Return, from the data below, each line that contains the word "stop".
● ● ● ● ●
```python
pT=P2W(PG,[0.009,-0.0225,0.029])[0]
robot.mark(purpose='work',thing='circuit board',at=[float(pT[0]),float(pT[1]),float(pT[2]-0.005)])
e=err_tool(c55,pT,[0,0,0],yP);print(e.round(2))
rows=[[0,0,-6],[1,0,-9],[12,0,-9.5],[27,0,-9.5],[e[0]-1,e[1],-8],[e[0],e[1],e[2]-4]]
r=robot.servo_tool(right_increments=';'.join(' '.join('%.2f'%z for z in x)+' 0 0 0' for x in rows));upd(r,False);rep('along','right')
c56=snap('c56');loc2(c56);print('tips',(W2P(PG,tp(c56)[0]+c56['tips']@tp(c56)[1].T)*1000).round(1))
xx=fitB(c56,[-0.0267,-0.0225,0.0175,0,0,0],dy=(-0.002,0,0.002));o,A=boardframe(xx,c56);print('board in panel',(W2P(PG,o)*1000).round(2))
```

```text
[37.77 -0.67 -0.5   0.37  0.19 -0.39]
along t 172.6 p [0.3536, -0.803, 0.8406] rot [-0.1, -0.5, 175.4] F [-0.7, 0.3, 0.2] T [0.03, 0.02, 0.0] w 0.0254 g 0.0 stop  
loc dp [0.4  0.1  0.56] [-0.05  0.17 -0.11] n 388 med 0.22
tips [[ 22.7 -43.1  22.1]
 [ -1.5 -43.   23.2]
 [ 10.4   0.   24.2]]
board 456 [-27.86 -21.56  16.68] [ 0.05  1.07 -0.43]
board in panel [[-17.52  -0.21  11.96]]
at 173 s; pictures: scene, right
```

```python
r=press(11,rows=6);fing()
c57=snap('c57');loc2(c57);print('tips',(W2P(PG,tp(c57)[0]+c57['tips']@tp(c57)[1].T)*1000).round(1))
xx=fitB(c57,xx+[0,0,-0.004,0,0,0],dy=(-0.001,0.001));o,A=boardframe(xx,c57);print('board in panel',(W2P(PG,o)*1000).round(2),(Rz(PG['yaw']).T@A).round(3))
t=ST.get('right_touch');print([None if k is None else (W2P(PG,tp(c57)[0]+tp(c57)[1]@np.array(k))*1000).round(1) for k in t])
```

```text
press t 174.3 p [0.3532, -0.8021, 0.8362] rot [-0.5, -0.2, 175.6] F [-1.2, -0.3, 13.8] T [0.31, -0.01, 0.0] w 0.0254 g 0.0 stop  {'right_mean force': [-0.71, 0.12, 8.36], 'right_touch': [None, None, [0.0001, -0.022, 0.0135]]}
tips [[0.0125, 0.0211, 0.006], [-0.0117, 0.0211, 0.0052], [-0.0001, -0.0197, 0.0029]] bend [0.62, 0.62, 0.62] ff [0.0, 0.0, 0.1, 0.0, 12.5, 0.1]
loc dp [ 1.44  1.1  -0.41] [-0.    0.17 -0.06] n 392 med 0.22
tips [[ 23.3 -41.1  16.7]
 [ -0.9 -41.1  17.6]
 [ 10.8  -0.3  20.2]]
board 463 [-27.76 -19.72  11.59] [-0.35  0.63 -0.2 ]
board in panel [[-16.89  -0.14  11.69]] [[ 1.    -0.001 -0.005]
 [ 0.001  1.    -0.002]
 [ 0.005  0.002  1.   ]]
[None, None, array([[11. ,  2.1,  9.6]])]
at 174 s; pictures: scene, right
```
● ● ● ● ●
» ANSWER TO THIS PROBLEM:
along t 172.6 p [0.3536, -0.803, 0.8406] rot [-0.1, -0.5, 175.4] F [-0.7, 0.3, 0.2] T [0.03, 0.02, 0.0] w 0.0254 g 0.0 stop  
press t 174.3 p [0.3532, -0.8021, 0.8362] rot [-0.5, -0.2, 175.6] F [-1.2, -0.3, 13.8] T [0.31, -0.01, 0.0] w 0.0254 g 0.0 stop  {'right_mean force': [-0.71, 0.12, 8.36], 'right_touch': [None, None, [0.0001, -0.022, 0.0135]]}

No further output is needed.